JUST CUBANS


In 1900, Cuban meteorologists knew a big hurricane was going to strike the US.  We had our own US Weather Bureau (as it was called at the time), and since we were Americans, and Cubans were–well, Cubans–we did not believe them, even though Cubans had a great deal of real world experience with hurricanes.

The 1900 hurricane that destroyed Galveston is to date the single biggest weather disaster to strike the US.  The destruction of the city was not preventable; the massive loss of life was.  Unfortunately, arrogance trumped science and listening to people who might know what they were talking about.  It is a recurrent theme.  Congress passed a resolution stating that man-made climate change is not occurring.  I wonder when they can tell me when Tucson’s average temperature for a year will again be normal.  It has been above normal every year since 1984, and the normals have been raised 3 times.

While they are at it, perhaps these same people can tell me when Tucson will again have normal rainfall.  It isn’t just warming, it is ocean acidification, changes in rainfall patterns with floods and droughts longer lasting, and earlier springs, affecting animal life.  Two-thirds of the birds in the Christmas bird count have moved significantly northward.  Dust from Chinese pollution is falling on snow in the Rockies, leading to earlier snow melts and changes in water level.

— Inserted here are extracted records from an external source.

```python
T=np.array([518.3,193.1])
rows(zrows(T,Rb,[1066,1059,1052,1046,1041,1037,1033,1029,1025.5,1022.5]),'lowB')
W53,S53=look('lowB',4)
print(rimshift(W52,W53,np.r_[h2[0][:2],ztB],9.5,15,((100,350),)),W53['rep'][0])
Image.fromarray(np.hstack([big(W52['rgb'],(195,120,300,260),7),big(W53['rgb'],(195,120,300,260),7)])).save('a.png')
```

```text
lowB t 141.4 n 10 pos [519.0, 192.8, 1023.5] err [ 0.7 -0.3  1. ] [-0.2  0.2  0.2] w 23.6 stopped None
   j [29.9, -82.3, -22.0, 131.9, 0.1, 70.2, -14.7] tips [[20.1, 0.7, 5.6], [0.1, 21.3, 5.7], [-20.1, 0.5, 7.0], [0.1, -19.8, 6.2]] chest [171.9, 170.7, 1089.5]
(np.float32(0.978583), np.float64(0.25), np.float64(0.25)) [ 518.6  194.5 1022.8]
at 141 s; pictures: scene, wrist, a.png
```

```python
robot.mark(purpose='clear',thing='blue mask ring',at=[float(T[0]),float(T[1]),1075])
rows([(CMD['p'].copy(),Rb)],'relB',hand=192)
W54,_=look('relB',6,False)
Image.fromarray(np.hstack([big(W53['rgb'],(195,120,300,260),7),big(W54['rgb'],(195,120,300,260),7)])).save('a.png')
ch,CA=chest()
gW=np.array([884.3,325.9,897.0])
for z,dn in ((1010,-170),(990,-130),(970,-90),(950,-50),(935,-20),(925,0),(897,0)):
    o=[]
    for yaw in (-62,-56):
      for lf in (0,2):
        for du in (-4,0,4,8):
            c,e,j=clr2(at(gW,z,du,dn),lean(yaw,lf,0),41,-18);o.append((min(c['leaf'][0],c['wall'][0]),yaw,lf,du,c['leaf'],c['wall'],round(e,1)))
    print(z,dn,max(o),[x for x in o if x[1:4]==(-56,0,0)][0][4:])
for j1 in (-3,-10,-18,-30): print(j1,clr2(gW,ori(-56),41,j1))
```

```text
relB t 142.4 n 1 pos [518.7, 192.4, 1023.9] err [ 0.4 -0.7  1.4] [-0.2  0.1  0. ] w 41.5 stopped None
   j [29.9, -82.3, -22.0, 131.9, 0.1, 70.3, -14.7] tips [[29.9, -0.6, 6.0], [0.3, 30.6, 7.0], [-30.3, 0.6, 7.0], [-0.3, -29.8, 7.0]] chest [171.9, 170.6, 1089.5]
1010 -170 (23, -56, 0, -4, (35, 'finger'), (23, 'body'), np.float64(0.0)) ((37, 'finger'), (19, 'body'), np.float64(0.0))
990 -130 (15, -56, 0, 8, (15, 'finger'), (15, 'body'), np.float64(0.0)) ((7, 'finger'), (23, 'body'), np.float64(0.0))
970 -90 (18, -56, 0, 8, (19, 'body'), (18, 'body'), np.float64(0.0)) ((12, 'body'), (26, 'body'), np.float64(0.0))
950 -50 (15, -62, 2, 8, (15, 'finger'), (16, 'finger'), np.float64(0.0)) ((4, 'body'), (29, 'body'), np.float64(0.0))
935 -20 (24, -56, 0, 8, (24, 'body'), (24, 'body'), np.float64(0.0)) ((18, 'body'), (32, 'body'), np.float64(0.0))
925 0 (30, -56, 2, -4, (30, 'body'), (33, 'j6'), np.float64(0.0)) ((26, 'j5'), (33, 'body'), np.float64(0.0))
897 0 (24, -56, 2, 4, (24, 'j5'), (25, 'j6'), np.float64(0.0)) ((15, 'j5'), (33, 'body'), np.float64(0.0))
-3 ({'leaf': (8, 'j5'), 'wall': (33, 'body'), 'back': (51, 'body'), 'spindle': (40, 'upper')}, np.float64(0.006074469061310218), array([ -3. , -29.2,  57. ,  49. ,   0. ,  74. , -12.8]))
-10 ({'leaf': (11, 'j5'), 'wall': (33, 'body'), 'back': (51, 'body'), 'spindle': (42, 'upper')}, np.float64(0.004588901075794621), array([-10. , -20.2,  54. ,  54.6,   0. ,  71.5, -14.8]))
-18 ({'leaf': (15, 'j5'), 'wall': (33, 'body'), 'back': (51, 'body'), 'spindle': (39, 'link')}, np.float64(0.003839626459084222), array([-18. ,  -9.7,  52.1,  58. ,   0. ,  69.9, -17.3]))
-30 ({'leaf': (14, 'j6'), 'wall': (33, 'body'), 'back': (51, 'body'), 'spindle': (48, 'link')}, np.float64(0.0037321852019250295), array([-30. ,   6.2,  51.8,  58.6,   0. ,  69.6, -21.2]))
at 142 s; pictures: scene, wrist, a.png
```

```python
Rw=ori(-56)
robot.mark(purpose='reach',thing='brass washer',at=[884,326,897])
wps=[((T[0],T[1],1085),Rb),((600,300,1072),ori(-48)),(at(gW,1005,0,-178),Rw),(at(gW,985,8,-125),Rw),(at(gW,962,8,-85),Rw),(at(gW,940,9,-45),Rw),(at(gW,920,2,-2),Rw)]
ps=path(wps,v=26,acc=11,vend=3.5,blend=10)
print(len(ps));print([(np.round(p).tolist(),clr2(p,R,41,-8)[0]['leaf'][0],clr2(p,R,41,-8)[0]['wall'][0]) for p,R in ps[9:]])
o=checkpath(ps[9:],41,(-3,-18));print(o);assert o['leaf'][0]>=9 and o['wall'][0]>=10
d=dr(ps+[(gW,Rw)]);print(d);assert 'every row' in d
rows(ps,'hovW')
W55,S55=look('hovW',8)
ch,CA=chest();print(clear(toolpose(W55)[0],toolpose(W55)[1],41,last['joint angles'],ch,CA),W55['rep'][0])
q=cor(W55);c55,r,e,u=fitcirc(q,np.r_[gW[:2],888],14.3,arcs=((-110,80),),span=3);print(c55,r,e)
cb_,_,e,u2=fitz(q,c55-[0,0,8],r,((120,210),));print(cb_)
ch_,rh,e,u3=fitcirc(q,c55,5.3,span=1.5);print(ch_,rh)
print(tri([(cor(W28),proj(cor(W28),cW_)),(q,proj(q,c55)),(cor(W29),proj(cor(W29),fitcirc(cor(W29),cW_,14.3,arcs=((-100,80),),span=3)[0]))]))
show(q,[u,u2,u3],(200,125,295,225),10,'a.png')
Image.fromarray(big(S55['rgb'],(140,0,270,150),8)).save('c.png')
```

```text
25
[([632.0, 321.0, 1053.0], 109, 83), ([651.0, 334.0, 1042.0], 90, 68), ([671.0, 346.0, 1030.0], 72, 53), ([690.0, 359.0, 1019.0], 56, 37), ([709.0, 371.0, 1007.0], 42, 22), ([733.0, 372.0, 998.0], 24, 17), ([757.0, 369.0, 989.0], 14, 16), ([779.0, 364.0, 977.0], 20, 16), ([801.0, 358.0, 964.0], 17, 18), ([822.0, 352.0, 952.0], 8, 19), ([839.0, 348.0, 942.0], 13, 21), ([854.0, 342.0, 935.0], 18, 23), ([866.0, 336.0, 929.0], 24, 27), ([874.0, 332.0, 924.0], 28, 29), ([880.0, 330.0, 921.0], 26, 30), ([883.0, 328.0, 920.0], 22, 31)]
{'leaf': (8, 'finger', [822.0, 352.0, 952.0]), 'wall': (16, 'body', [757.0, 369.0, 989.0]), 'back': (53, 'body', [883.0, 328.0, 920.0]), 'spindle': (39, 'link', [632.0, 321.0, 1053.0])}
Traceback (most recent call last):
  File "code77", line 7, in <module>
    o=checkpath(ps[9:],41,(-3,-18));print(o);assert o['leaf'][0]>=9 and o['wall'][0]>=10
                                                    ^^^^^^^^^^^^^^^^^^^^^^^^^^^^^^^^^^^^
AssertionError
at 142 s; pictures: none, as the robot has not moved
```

A while back, a person challenged me to “prove” global climate change without using models.  As a scientist, and especially as a statistician, I use models as a way to depict the world.  A model is a map, and I would no sooner work without models than I would go into the wilderness without a map.

Perhaps this particular individual, who sold real estate in Phoenix, had no use for models.  After all, the mathematicians who created models for the housing market assumed that housing prices would never fall, which is a remarkably dumb assumption.  Worse, purportedly smart people believed these mathematicians.

I work with models in statistics; I use and am familiar with at least nine different weather models for predictions.  Would we do away with models for predicting a hurricane’s path?  Maybe we will, in the new America.  After all, models are an attempt to use science, and many presidential candidates are already anti-science, even as they use aircraft, electronic devices, and the media, all of which were developed by science.  Many are alive today, like me, because of science.  To deny science is to turn back the clock, and  that deeply disturbs me.

I hope everybody noted the science used with Hurricane Irene.  The models originally had Irene hitting Florida, then progressively changed as new data came in.  This is science at its best, changing predictions in the face of new data, not being afraid to admit that the Hurricane might miss the East Coast altogether, but that it would be unlikely to do so.  Should we just hope?  Is that the new America?

Why should I have my hands tied when I am asked to prove something?  We do guess what natural phenomena will occur.  But why should we do uneducated guessing?  Are the models right?  No, they aren’t.  If anything, they are under predicting the severity of climate change.  And they might be wrong, although they have confidence intervals, which is a measure of uncertainty.  If you don’t understand confidence intervals, that is fine.  You just shouldn’t be arguing against climate change.  True scientists admit where there is uncertainty, try to define it, and draw conclusions, just as clearly as physicians tell their patients what they can expect, knowing that there is a certain degree of uncertainty.  Unfortunately, many physicians, being human, are often shocked when they learn how their brain can play tricks upon them in dealing with uncertainty.  (How many people do you need in a room before it is more likely than not that 2 have the same birthday?  Answer:  23)

If I lived on the east coast, I certainly would not be using my spiritual beliefs to predict whether a given hurricane would strike near my house.  I would be tuned into the National Weather Service and looking at what the models show–the cone of uncertainty and the probability of a hurricane’s striking me.  To do anything else would be stupid.

Since I live in this world, I am using what scientific models I can find to determine what the world will be like in the next 30 years, hopefully my lifetime.  I know these models aren’t accurate, but I believe in facts such as ice core analysis, oceanic warming, oceanic acidification, and what appear to me to be major changes in rainfall patterns, with three 500 year floods in North Dakota in the last 15 years, a prolonged drought here, and in Africa.  Perhaps I am just over worried and not scientific, but again, maybe this is all normal.  If it is, perhaps somebody could tell me when we will return to the temperatures and the rainfall that we used to have.

I just want an answer with a number, the word “years,” and a confidence interval. I don’t need any reading material.  How long?